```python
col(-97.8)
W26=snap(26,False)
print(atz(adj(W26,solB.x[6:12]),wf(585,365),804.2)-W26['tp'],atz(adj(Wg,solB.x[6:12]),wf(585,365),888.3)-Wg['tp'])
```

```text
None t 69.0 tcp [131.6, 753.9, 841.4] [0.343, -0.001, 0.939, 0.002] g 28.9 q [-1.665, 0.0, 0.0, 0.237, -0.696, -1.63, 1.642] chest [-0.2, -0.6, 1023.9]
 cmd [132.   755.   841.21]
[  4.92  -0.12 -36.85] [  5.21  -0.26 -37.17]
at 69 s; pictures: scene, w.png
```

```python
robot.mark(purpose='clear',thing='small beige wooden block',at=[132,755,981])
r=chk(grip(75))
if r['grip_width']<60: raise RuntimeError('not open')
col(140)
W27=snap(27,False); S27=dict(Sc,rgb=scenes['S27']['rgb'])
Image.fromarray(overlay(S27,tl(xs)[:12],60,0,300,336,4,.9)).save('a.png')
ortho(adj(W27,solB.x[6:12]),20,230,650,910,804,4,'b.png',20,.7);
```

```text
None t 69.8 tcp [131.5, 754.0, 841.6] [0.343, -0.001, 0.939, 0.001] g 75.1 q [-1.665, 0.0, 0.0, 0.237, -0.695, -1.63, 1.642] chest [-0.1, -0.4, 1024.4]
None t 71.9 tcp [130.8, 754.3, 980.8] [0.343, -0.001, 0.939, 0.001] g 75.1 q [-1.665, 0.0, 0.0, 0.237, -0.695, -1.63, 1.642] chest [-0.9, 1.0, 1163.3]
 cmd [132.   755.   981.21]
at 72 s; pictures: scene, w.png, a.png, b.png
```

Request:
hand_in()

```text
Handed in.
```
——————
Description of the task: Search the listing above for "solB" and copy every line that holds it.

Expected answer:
print(atz(adj(W26,solB.x[6:12]),wf(585,365),804.2)-W26['tp'],atz(adj(Wg,solB.x[6:12]),wf(585,365),888.3)-Wg['tp'])
ortho(adj(W27,solB.x[6:12]),20,230,650,910,804,4,'b.png',20,.7);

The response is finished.